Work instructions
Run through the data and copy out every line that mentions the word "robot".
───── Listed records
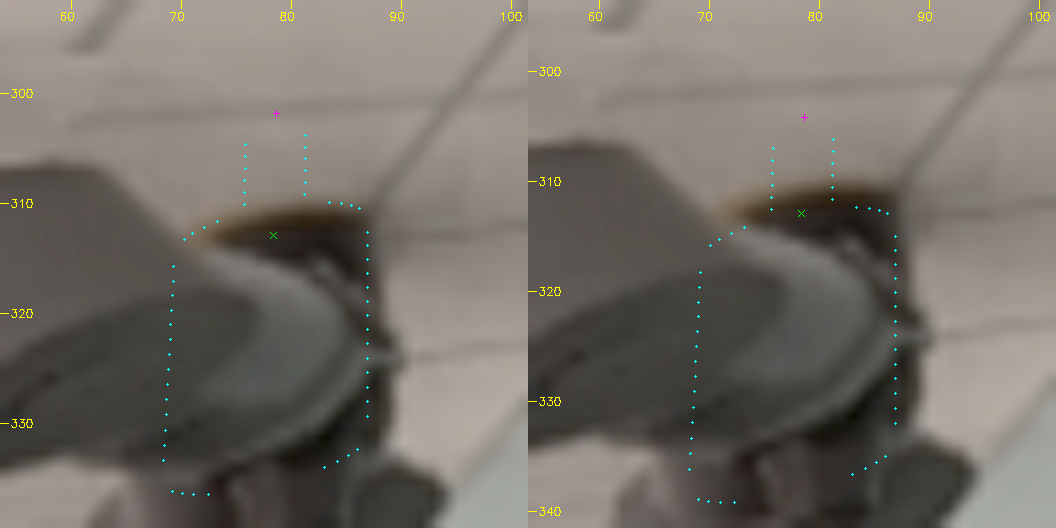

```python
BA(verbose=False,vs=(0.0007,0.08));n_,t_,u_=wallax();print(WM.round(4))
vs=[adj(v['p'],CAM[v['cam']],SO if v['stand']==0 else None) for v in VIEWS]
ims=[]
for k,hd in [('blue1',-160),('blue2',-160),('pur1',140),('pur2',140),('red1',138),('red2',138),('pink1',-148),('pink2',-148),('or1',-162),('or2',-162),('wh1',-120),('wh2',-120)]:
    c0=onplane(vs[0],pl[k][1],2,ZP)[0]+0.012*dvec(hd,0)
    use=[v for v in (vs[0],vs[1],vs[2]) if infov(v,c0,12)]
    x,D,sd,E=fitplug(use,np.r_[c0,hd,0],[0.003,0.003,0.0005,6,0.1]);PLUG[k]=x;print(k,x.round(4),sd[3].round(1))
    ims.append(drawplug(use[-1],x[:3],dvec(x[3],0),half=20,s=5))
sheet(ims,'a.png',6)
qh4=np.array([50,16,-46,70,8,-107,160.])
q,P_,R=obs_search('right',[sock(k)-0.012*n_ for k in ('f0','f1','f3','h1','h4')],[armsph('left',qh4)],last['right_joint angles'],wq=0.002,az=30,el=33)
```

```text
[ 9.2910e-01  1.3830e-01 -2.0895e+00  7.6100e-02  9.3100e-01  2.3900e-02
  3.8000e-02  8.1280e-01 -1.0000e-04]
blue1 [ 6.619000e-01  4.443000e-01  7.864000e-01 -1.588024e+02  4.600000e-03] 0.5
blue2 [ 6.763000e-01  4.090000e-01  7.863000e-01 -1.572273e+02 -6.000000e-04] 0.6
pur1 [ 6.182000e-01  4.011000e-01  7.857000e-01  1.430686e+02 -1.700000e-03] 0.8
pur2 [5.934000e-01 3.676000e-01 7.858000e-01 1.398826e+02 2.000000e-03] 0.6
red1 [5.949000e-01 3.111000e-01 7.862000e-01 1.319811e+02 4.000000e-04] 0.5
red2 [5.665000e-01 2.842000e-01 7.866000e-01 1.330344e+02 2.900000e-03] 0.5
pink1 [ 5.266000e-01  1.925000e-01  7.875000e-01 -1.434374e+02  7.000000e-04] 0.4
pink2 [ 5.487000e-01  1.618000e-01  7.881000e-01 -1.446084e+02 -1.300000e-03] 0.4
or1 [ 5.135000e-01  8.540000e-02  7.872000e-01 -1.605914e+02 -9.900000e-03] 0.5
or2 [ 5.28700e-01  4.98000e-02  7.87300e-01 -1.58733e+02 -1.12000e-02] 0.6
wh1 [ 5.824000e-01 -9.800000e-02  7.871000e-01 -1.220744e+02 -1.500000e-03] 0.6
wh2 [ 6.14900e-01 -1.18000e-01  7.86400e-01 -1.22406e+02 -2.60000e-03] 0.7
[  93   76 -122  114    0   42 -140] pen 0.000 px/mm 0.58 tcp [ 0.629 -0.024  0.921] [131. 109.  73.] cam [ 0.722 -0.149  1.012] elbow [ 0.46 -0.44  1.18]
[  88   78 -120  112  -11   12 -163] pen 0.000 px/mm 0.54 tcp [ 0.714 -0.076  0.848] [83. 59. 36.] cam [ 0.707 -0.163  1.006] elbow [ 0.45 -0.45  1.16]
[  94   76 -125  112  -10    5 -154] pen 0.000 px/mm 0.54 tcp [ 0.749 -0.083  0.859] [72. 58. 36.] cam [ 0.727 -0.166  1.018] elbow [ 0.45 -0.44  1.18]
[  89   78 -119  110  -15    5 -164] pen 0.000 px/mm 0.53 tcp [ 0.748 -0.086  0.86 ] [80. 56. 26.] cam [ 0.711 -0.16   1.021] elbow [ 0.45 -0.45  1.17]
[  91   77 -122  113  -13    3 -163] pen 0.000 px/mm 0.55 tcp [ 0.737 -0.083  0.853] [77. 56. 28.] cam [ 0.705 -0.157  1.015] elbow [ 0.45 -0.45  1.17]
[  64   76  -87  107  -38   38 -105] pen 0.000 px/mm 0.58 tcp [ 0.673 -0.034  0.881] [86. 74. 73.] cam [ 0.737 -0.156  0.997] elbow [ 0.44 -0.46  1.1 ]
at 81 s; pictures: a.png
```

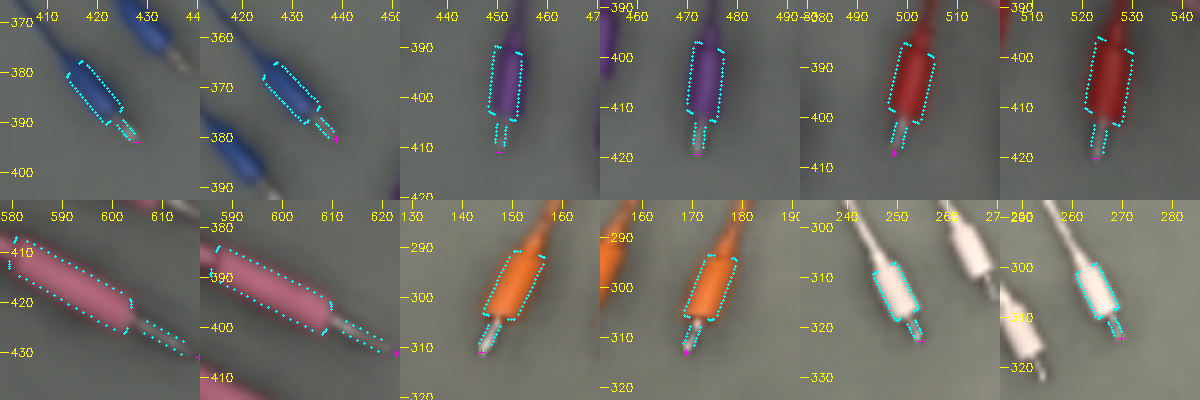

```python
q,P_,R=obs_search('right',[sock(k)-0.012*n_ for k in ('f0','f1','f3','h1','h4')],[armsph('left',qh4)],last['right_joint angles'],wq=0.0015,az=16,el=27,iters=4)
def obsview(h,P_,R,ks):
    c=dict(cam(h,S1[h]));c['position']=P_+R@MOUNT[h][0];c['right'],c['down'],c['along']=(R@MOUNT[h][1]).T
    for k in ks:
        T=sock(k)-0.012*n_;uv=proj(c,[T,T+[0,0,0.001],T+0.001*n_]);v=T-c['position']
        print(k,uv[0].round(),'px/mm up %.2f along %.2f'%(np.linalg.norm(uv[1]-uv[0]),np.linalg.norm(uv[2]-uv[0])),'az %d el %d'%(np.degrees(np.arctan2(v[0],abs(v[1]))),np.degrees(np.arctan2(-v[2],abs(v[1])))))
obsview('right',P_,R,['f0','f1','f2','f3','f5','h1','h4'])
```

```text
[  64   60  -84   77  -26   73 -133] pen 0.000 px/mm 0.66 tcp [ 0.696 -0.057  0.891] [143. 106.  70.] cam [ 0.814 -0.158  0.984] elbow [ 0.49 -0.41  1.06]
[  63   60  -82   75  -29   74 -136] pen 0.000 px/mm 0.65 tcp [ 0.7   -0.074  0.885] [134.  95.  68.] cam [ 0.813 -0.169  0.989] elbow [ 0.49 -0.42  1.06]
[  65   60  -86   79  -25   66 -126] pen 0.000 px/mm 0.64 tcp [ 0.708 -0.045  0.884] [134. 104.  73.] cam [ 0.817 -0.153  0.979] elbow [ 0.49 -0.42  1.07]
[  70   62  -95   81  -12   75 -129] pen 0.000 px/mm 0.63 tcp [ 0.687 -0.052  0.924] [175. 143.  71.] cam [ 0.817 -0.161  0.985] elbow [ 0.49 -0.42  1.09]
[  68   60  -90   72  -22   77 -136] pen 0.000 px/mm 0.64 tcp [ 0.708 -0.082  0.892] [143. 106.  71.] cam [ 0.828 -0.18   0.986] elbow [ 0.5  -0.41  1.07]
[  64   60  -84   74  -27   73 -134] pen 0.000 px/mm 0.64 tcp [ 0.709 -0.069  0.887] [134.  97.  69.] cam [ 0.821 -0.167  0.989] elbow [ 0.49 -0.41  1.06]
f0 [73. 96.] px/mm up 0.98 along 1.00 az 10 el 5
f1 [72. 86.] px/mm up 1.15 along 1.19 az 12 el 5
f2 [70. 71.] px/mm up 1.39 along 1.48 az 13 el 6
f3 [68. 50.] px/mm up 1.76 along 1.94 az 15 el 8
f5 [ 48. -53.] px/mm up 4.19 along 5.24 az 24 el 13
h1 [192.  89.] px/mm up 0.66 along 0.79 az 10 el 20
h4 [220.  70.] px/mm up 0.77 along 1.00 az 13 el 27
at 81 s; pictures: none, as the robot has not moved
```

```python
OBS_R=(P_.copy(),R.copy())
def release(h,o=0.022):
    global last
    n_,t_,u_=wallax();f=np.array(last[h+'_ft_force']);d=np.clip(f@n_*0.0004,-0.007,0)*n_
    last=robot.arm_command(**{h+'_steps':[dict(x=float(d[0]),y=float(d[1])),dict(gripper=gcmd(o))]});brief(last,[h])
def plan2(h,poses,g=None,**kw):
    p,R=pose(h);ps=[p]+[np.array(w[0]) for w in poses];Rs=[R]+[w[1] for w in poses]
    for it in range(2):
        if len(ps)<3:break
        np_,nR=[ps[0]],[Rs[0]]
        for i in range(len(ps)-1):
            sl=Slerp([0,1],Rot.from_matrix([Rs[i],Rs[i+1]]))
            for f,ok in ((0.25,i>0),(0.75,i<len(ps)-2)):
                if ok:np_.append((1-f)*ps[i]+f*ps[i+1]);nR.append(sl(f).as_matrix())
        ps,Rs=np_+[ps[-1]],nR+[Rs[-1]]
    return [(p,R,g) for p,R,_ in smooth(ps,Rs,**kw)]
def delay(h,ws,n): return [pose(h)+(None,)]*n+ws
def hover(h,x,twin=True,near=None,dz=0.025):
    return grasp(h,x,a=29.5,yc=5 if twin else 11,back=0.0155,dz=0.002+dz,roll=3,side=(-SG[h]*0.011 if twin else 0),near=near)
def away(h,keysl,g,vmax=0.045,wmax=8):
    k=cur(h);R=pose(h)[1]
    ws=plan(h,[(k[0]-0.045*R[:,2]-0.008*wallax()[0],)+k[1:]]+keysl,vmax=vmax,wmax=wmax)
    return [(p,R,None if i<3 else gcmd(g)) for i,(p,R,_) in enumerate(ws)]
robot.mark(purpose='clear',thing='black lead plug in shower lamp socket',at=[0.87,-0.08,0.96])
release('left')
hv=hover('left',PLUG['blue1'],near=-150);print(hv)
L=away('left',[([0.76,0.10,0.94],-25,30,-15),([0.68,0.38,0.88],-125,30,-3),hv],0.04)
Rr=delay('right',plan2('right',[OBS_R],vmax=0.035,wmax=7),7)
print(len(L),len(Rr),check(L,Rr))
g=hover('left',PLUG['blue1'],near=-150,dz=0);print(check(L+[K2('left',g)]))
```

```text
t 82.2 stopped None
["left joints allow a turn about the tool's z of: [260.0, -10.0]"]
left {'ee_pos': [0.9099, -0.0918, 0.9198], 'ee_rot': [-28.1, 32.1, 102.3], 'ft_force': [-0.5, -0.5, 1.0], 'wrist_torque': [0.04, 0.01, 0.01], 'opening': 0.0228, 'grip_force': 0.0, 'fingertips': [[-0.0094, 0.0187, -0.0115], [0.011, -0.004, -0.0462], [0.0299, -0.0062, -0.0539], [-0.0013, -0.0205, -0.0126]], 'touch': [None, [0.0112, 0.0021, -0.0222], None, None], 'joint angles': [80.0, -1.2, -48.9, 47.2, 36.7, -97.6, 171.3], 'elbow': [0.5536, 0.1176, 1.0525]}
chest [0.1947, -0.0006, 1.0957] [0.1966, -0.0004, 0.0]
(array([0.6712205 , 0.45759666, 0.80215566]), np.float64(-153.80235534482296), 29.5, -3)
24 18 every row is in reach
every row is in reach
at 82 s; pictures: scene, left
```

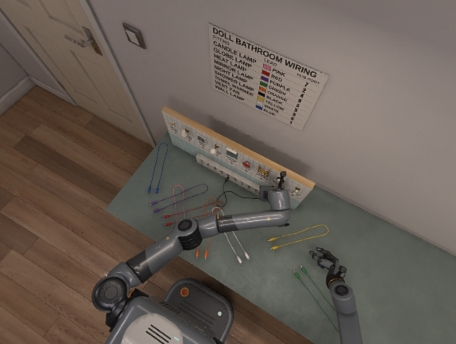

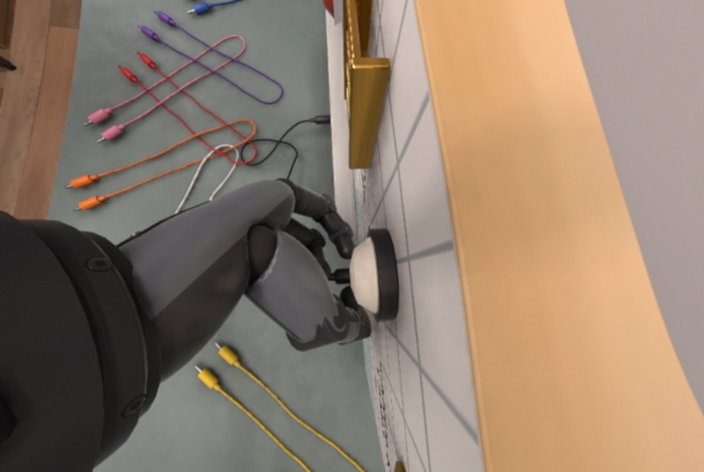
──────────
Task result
at 81 s; pictures: none, as the robot has not moved
    last=robot.arm_command(**{h+'_steps':[dict(x=float(d[0]),y=float(d[1])),dict(gripper=gcmd(o))]});brief(last,[h])
robot.mark(purpose='clear',thing='black lead plug in shower lamp socket',at=[0.87,-0.08,0.96])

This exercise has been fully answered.